Ultimately, yes, the limit would be a becoming a black hole. It's difficult to see how that would happen sooner than the thermal limit, because it's highly sensitive to the matter density. Theoretically you could make a black hole without a catastrophic event like a supernova, because large black holes can have a "density" (defined with the event horizon) less than water. So if you were flying giant blocks of lead around in space in a carefully planned formation over many light years, you could turn into a black hole in a very novel way. But why?

• But why? BECAUSE WE CAN! Out of jokes, big +1 for the long, deep and precise answer! – Zoltán Schmidt Jul 29 '13 at 19:59
• @ZoltánSchmidt There's always hope for the feature in a future Kerbal Space Program version – AlanSE Jul 29 '13 at 20:05
• @ZoltánSchmidt - it is customary to wait at least 24 hours before accepting an answer, just to give folks from all time zones a chance to add their 0.02 dirhams. Alan's answer is all right, just thought you have to know this local custom... – Deer Hunter Jul 29 '13 at 20:06
• @DeerHunter thanks for the tip, no one have mentioned it for me yet. – Zoltán Schmidt Jul 29 '13 at 20:10
• @DeerHunter - 0.02 dirhams converts to only 1¢ US, and we all know the universally accepted standard value of user contributions is 2¢ US. :P – TildalWave Jul 30 '13 at 12:40

In simplest terms: The upper limit is the point at which the object asserts enough gravity to collapse itself, and the available limit on materaials available.

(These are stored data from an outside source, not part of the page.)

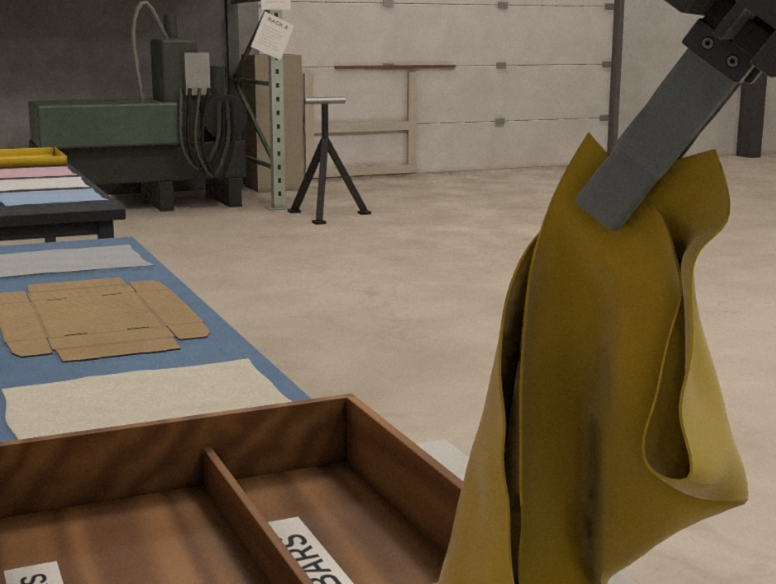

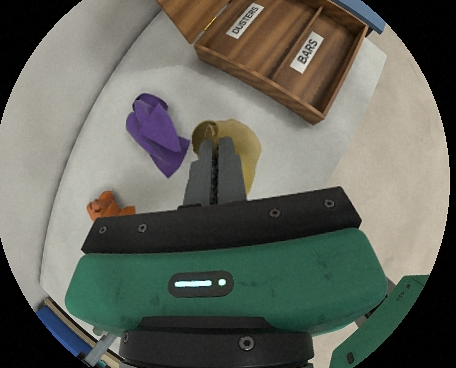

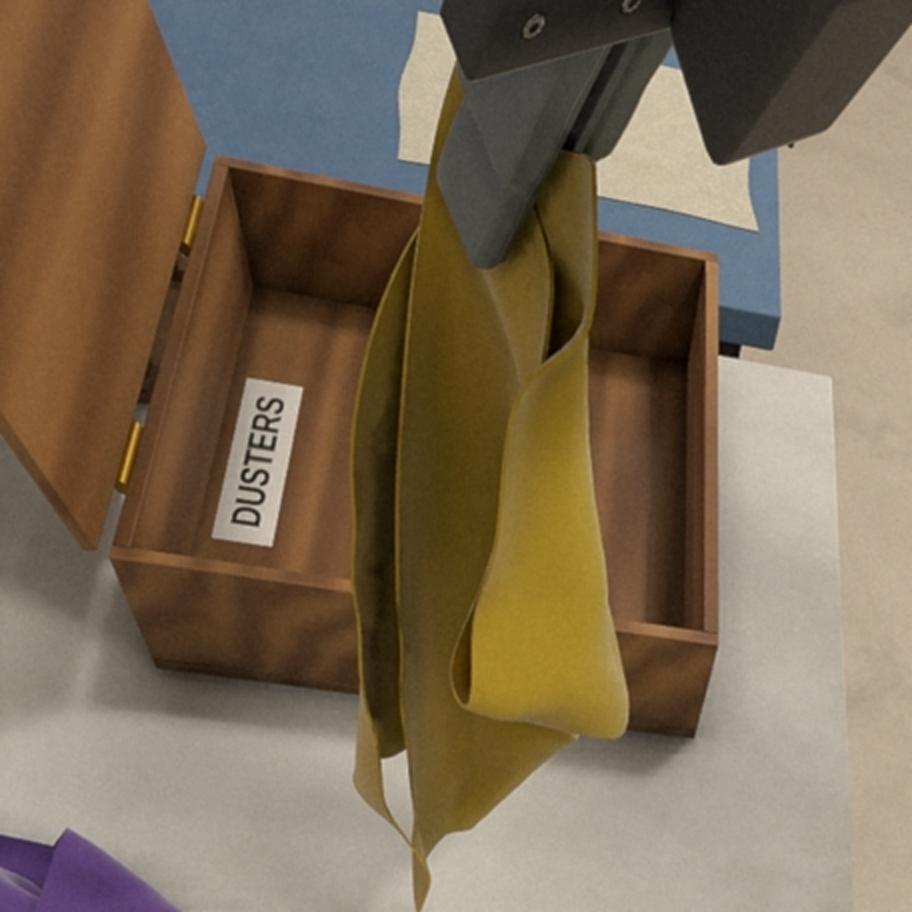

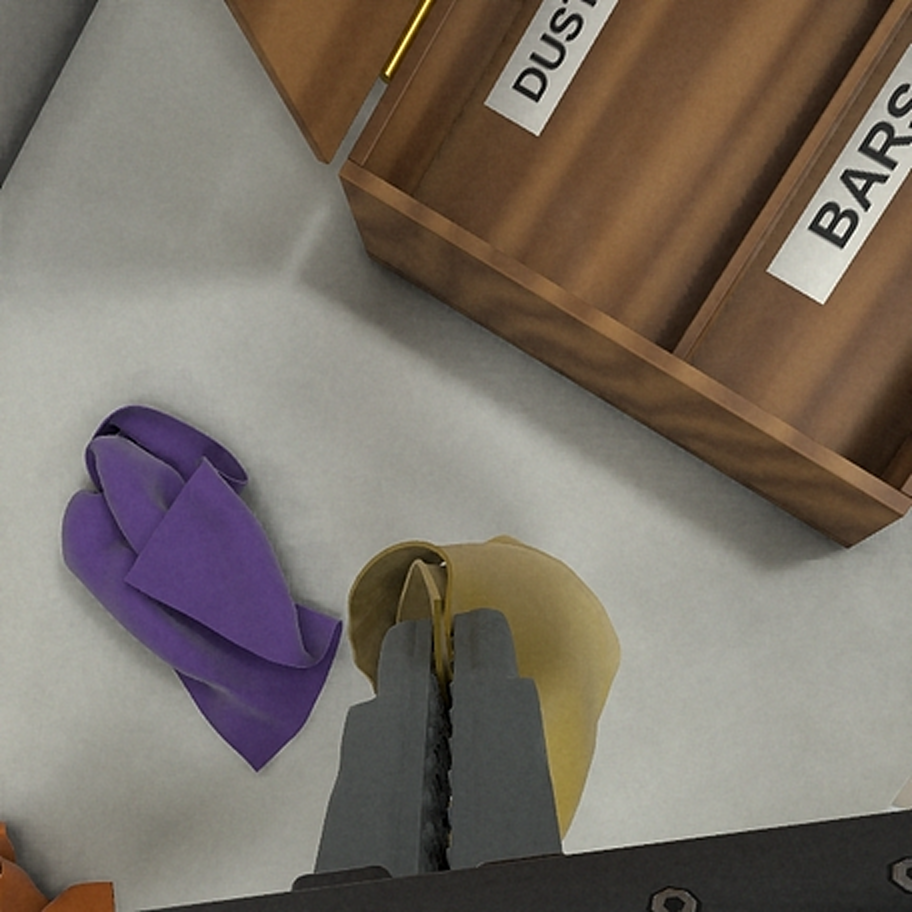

An object of sufficient mass should self-collapse into a spheroid; for silicates this is estimated to be several hundred miles diameter; note that Ceres is above the self-rounding limit, and is about 0.00015 Earths (895E18 kg), and about 590 miles diameter (about 1/13 earth diameter).

One cannot build a structure bigger than the total materials available; in the Sol System, assuming cannibalization of all rocky bodies, that limit is somewhere around 3-4 Earth Masses.

This page has a good list of designs (though these are all for the largest inhabitable structure) and explanations of the challenges. In short, gravity is the main challenge, both in restricting how big you can build a structure and how well you can live in that structure. Many of the designs take the form of big hollow spheres, or shells:

• A shell with nothing inside would give you a lot of surface area for the mass. For example, a shell with Earth's mass and an areal density of 500 kg/m2 would have a radius of 31 million km. However, it would have extremely low gravity at the surface, essentially 0 g. Whether people could live in that long-term is unknown.
• A shell around a central body, such as a planet, star or black hole, could give you a lot of surface area at higher gravity (e.g. 1 g). However, because of gravity, this design is limited by the compressive strength of the material used for the shell. A shell of diamond would have a maximum radius of 180,000 km, which could surround any planet but isn't enough for stars or black holes; for those, you would need dynamic support.
• A shell filled with gas would be kept inflated by internal pressure, so strength isn't a concern. There's still a maximum size, as past a certain point, adding more gas causes it to become compressed rather than increasing the internal volume. With hydrogen, the lightest gas, you get a maximum radius of 240,000 km. With a breathable gas mixture (mainly nitrogen and oxygen, which are denser than hydrogen), you could live inside the shell but the maximum size is smaller at 40,000 km radius. Note that this design also has low gravity (~0.002 g for the hydrogen-filled version).

Another possible design is the topopolis, which is basically an O'Neill cylinder extended in both directions until it loops around a star one or more times. This could achieve 1 g of gravity through rotation and could be almost arbitrarily large by repeatedly looping around the star, though self-gravitation would still place an upper limit.